In China we find the exact contrary. The territory is of course immense, but from one end to the other there is the same spirit among the native Chinese—I leave the rest out of account—and the same grasp of their civilization. Whatever its principles may be, whether we approve of its aims or not, we must admit that the part played by the masses in their civilization shows how well they understand it. The reason is not that the country is free in our sense, that a democratic feeling of rivalry impels all to do their best in order to secure a position guaranteed them by law. Not at all; I am not trying to paint an ideal picture. Peasants and middle classes alike have little hope, in the Middle Kingdom at any rate, of rising by sheer force of merit. In this part of the Empire, in spite of the official promises with regard to the system of examinations by which the public services are filled, no one doubts that the places are all reserved for members of the official families, and that the decision of the professors is often affected more by money than by scholarship;[[42]] but though shipwrecked ambitions may bewail the evils of the system, they do not imagine that there could be a better one, and the existing state of things is the object of unshakable admiration to the whole people.
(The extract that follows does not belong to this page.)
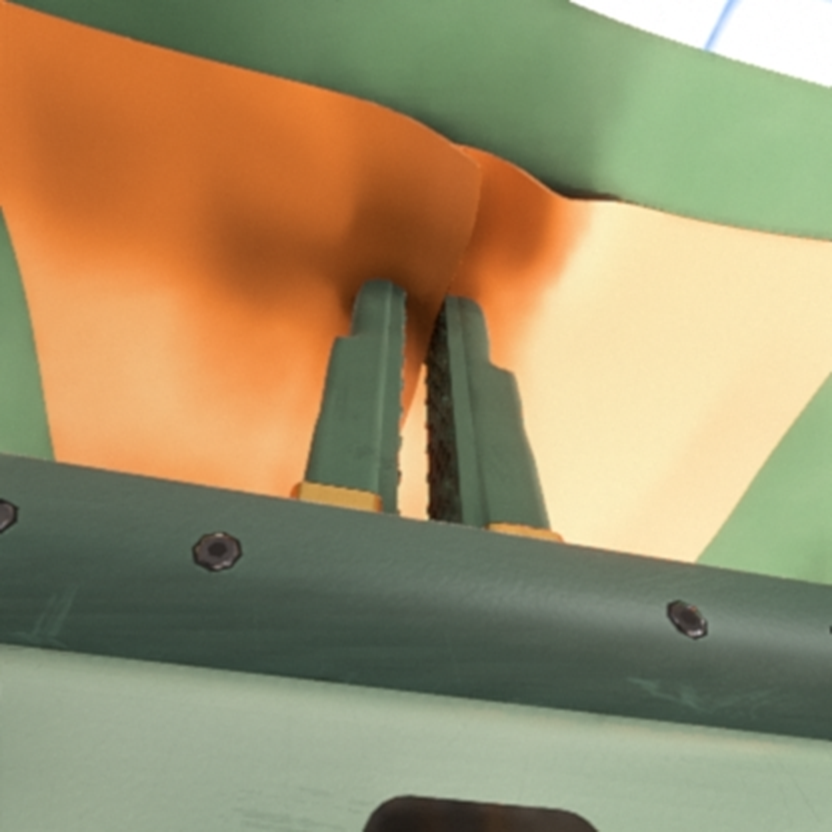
Education in China is remarkably general and widespread; it extends to classes considerably below those which, in France, might conceivably feel the want of it. The cheapness of books,[[43]] the number and the low fees of the schools, bring a certain measure of education within the reach of everybody. The aims and spirit of the laws are generally well understood, and the government is proud of having made legal knowledge accessible to all. There is a strong instinct of repulsion against radical changes in the Government. A very trustworthy critic on this point, Mr. John F. Davis, the British Commissioner in China, who has not only lived in Canton but has studied its affairs with the closest application, says that the Chinese are a people whose history does not show a single attempt at a social revolution, or any alteration in the outward forms of power. In his opinion, they are best described as “a nation of steady conservatives.”
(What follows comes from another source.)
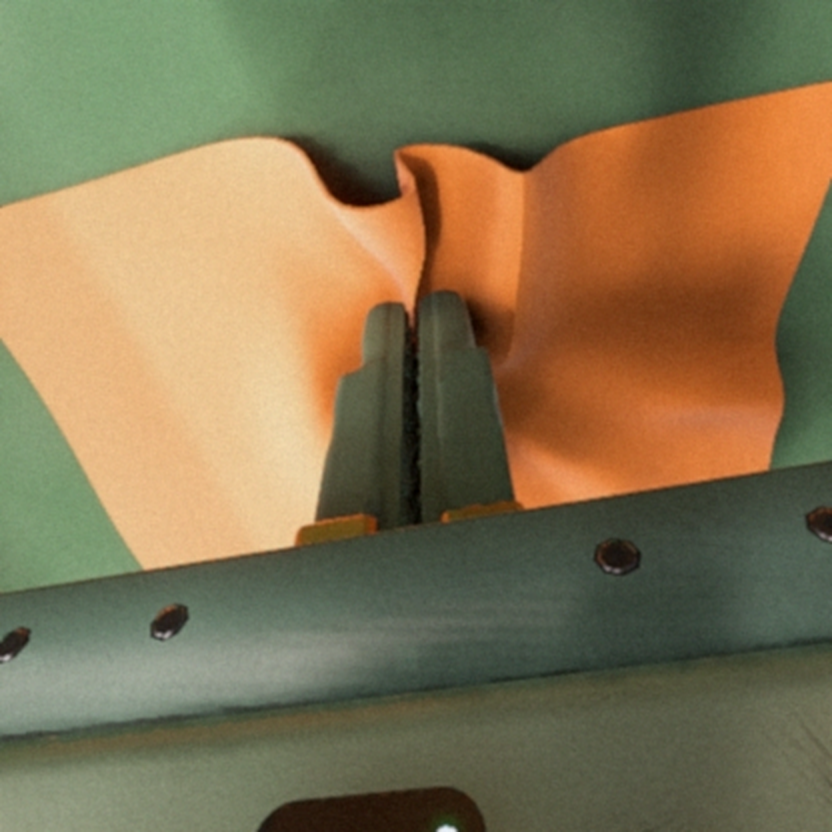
The contrast is very striking, when we turn to the civilization of the Roman world, where changes of government followed each other with startling rapidity right up to the coming of the northern peoples. Everywhere in this great society, and at every time, we can find populations so detached from the existing order as to be ready for the wildest experiments. Nothing was left untried in this long period, no principle respected. Property, religion, the family were all called in question, and many, both in the North and South, were inclined to put the novel theories into practice. Absolutely nothing in the Græco-Roman world rested on a solid foundation, not even the unity of the Empire, so necessary one would think for the general safety. Further, it was not only the armies, with their hosts of improvised Cæsars, who were continually battering at this Palladium of society; the emperors themselves, beginning with Diocletian, had so little belief in the monarchy, that they established of their own accord a division of power. At last there were four rulers at once. Not a single institution, not a single principle, was fixed, in this unhappy society, which had no better reason for continuing to exist than the physical impossibility of deciding on which rock it should founder; until the moment came when it was crushed in the vigorous arms of the North, and forced at last to become something definite.